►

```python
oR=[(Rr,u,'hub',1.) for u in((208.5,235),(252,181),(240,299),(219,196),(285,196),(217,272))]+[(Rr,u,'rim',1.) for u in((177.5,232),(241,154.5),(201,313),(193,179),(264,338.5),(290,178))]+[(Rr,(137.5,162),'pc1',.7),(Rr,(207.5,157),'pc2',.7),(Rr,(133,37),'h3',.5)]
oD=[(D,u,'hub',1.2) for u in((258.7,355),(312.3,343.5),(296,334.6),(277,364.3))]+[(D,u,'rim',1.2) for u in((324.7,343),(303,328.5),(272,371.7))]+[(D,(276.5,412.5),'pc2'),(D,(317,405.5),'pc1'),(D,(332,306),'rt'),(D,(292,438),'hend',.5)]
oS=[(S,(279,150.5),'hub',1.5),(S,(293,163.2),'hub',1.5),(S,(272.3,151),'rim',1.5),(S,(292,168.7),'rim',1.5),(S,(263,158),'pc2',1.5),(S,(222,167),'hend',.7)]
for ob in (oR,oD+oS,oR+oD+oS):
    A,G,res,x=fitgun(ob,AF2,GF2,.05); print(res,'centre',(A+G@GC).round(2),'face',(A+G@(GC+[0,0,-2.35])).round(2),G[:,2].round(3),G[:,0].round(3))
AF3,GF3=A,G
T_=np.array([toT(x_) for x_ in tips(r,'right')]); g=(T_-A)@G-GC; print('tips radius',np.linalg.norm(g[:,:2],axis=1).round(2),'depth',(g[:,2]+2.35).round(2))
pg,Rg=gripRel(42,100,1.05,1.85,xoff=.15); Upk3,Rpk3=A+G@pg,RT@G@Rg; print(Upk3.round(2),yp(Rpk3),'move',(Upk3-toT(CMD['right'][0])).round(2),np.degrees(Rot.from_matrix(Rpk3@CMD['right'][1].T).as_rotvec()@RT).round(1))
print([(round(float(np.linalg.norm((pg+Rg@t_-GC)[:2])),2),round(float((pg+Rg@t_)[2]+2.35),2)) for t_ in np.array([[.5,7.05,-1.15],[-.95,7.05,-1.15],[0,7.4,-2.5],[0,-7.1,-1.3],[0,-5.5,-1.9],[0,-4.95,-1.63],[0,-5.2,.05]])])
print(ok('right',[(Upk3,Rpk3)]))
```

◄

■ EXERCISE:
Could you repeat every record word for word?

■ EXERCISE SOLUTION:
```python
oR=[(Rr,u,'hub',1.) for u in((208.5,235),(252,181),(240,299),(219,196),(285,196),(217,272))]+[(Rr,u,'rim',1.) for u in((177.5,232),(241,154.5),(201,313),(193,179),(264,338.5),(290,178))]+[(Rr,(137.5,162),'pc1',.7),(Rr,(207.5,157),'pc2',.7),(Rr,(133,37),'h3',.5)]
oD=[(D,u,'hub',1.2) for u in((258.7,355),(312.3,343.5),(296,334.6),(277,364.3))]+[(D,u,'rim',1.2) for u in((324.7,343),(303,328.5),(272,371.7))]+[(D,(276.5,412.5),'pc2'),(D,(317,405.5),'pc1'),(D,(332,306),'rt'),(D,(292,438),'hend',.5)]
oS=[(S,(279,150.5),'hub',1.5),(S,(293,163.2),'hub',1.5),(S,(272.3,151),'rim',1.5),(S,(292,168.7),'rim',1.5),(S,(263,158),'pc2',1.5),(S,(222,167),'hend',.7)]
for ob in (oR,oD+oS,oR+oD+oS):
    A,G,res,x=fitgun(ob,AF2,GF2,.05); print(res,'centre',(A+G@GC).round(2),'face',(A+G@(GC+[0,0,-2.35])).round(2),G[:,2].round(3),G[:,0].round(3))
AF3,GF3=A,G
T_=np.array([toT(x_) for x_ in tips(r,'right')]); g=(T_-A)@G-GC; print('tips radius',np.linalg.norm(g[:,:2],axis=1).round(2),'depth',(g[:,2]+2.35).round(2))
pg,Rg=gripRel(42,100,1.05,1.85,xoff=.15); Upk3,Rpk3=A+G@pg,RT@G@Rg; print(Upk3.round(2),yp(Rpk3),'move',(Upk3-toT(CMD['right'][0])).round(2),np.degrees(Rot.from_matrix(Rpk3@CMD['right'][1].T).as_rotvec()@RT).round(1))
print([(round(float(np.linalg.norm((pg+Rg@t_-GC)[:2])),2),round(float((pg+Rg@t_)[2]+2.35),2)) for t_ in np.array([[.5,7.05,-1.15],[-.95,7.05,-1.15],[0,7.4,-2.5],[0,-7.1,-1.3],[0,-5.5,-1.9],[0,-4.95,-1.63],[0,-5.2,.05]])])
print(ok('right',[(Upk3,Rpk3)]))
```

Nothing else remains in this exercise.